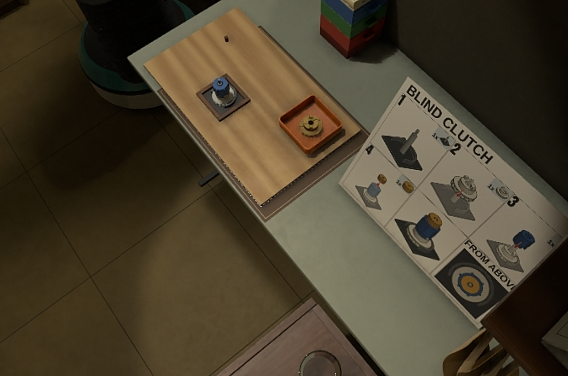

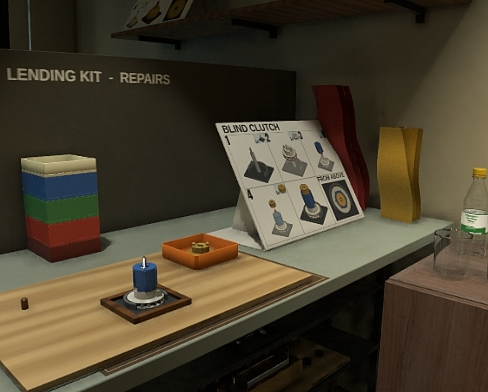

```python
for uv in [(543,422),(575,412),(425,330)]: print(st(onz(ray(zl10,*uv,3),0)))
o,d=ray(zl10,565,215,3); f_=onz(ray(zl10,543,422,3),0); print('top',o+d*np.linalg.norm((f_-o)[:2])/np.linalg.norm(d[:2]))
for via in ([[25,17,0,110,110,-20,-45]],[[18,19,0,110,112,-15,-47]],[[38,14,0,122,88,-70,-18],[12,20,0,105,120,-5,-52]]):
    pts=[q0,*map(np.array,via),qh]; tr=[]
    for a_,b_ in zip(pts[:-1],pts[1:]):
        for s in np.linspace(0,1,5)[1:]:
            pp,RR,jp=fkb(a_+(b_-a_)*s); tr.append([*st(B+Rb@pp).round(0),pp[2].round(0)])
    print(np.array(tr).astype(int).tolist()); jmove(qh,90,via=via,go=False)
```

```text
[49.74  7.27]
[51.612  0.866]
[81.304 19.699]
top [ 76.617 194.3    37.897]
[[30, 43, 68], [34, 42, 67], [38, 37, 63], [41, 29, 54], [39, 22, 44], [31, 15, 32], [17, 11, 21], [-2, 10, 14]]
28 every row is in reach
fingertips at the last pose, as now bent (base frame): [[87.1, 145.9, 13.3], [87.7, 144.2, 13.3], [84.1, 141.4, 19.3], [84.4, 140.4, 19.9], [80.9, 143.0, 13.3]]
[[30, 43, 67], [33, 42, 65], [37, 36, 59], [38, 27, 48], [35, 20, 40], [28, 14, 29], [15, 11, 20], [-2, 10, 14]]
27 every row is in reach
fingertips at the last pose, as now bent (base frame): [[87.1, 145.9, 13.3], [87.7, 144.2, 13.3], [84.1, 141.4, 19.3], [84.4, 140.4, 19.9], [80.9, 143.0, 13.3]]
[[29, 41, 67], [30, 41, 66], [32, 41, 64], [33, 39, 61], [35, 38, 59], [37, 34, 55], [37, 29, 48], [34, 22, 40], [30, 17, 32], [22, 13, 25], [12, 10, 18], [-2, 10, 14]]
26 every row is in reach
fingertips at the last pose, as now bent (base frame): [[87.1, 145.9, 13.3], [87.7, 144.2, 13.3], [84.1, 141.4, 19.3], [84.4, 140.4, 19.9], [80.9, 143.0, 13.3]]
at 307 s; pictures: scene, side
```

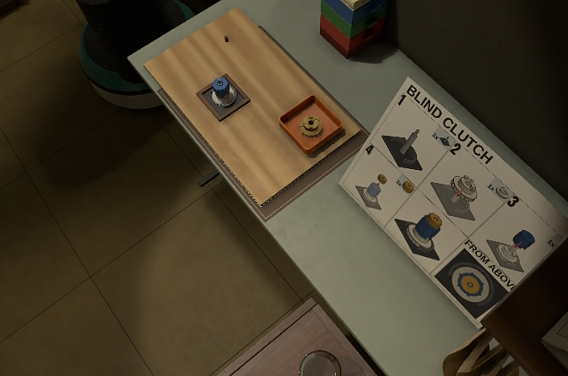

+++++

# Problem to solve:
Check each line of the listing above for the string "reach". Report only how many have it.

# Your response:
3